A dupla testou alterações de um, dois ou três itens por refeição. As mudanças mais frequentes foram directas: acrescentar legumes ou leguminosas e retirar os elementos mais salgados ou mais fortemente processados.

Os efeitos acompanharam o esforço. Com apenas uma troca, a qualidade nutricional da refeição subiu cerca de 5%, ao mesmo tempo que o custo modelado desceu aproximadamente um quinto.

Com três trocas permitidas, as refeições ficaram cerca de 10% mais saudáveis por quase um terço menos dinheiro.

Ainda assim, as refeições mantiveram-se reconhecíveis - uma troca podia substituir um acompanhamento mais gorduroso por feijão, ou incluir mais folhas verdes.

A ideia não é reinventar o jantar; é fazer uma versão mais leve da mesma refeição.

Melhor do que conselhos de um assistente conversacional

Há uma pergunta inevitável em qualquer ferramenta alimentar com IA: porque não pedir simplesmente a um assistente conversacional?

A equipa testou exactamente isso, colocando o seu modelo criado para este fim frente ao GPT-4o, o assistente conversacional generalista mais forte disponível na altura.

O modelo especializado levou vantagem no que mais interessava. No equilíbrio entre proteína, gordura e hidratos de carbono, alinhou-se de forma muito mais consistente com as metas federais.

Já o assistente conversacional tendeu a sugerir pratos mais carregados em gordura e com falta de hidratos de carbono. Essa diferença encaixa num padrão mais amplo.

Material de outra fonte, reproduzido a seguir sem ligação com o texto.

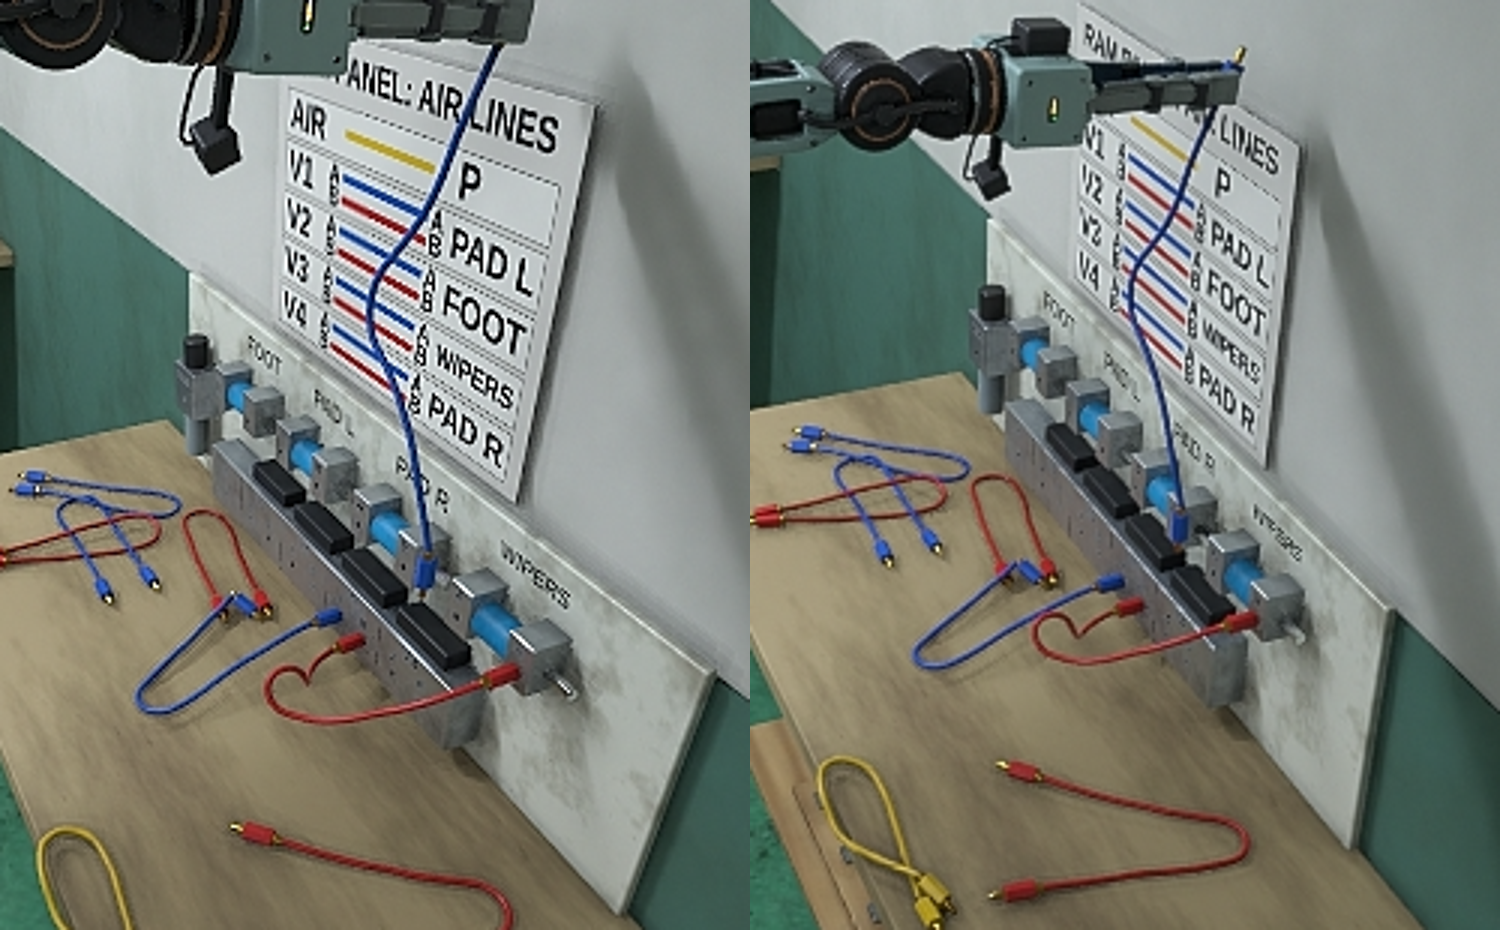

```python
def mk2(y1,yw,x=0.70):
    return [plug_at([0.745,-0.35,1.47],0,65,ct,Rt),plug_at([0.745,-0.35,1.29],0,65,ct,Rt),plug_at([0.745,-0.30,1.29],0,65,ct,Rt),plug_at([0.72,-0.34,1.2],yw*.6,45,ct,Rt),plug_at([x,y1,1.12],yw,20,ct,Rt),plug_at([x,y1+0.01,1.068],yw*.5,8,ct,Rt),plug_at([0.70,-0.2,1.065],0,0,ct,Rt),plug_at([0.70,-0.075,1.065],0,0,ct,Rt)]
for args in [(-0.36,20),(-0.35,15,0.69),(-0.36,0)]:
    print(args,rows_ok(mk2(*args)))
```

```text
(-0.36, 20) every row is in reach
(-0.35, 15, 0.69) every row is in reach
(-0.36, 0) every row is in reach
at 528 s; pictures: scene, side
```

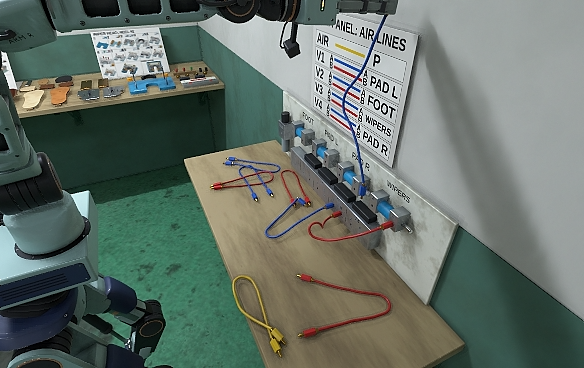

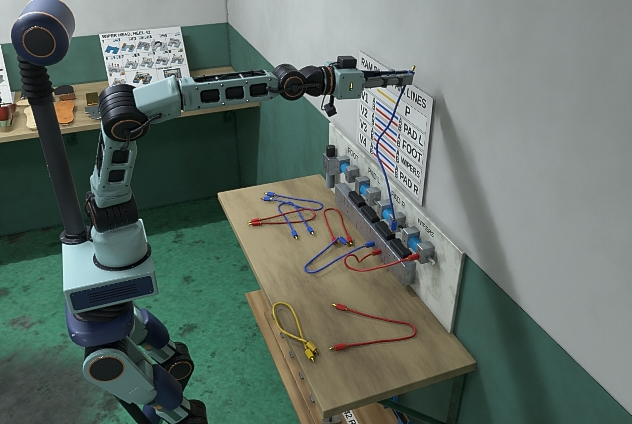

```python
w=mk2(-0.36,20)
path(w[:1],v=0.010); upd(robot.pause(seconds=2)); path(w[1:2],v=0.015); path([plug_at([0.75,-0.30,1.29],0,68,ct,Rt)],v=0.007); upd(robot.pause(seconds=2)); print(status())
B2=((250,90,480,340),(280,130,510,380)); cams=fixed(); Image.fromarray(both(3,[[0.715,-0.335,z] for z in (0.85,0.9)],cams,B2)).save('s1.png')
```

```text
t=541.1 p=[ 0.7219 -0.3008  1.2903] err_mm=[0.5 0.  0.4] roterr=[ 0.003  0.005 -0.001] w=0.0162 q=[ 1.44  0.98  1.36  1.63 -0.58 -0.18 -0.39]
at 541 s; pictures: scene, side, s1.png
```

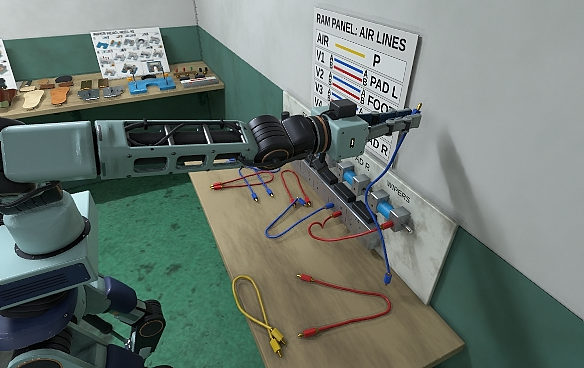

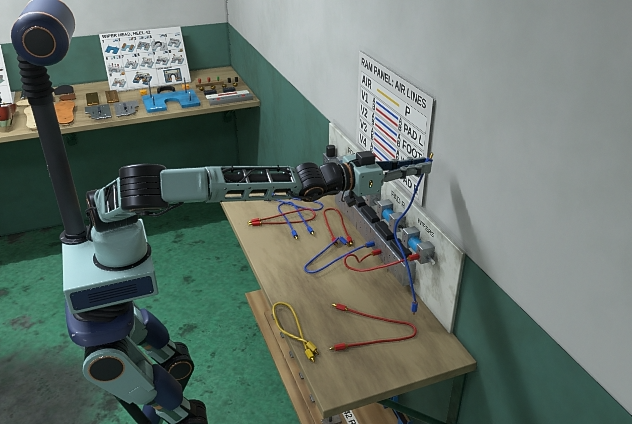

Uma revisão recente sobre assistentes conversacionais a dar aconselhamento alimentar concluiu que as recomendações são irregulares e, por vezes, erradas - o que sugere que incorporar regras nutricionais directamente no modelo pode dar uma vantagem em relação a uma conversa livre.

Limitações do estudo

O estudo tem uma limitação importante: todos os resultados existem apenas num modelo computacional.

Ninguém preparou estas refeições, ninguém as comeu, nem foi testado se as trocas sugeridas são viáveis de manter ao longo do tempo.

Os dados também trazem enviesamentos. Os participantes relataram a própria alimentação, e sabe-se que as pessoas tendem a subnotificar alimentos menos saudáveis e a sobrevalorizar escolhas mais saudáveis.

As poupanças estimadas seguem a mesma lógica: baseiam-se em menus modelados, e não em talões reais de compras.

Os autores não exageram a força do achado. Para eles, há um fio claro a atravessar os números.

“Uma alimentação mais saudável não tem de significar abdicar das refeições de que as pessoas já gostam”, observaram os investigadores.

O que pode mudar

O que aqui muda é o tamanho da alavanca. Uma refeição não precisa de ser redesenhada.

Uma ou duas substituições bem escolhidas podem aproximá-la das recomendações e, ao mesmo tempo, baixar a conta.

As implicações práticas são fáceis de imaginar. Uma aplicação de compras poderia sugerir uma única troca no momento do pagamento, em vez de impor uma dieta totalmente nova; e um programa de saúde pública poderia oferecer versões mais baratas e mais saudáveis das refeições que as pessoas já cozinham.

No limite, o mesmo motor poderia alimentar as ferramentas usadas por nutricionistas, propondo mudanças que um paciente consiga manter.

A lição maior é simples: comer melhor pode depender menos de força de vontade e mais da pequena mudança certa.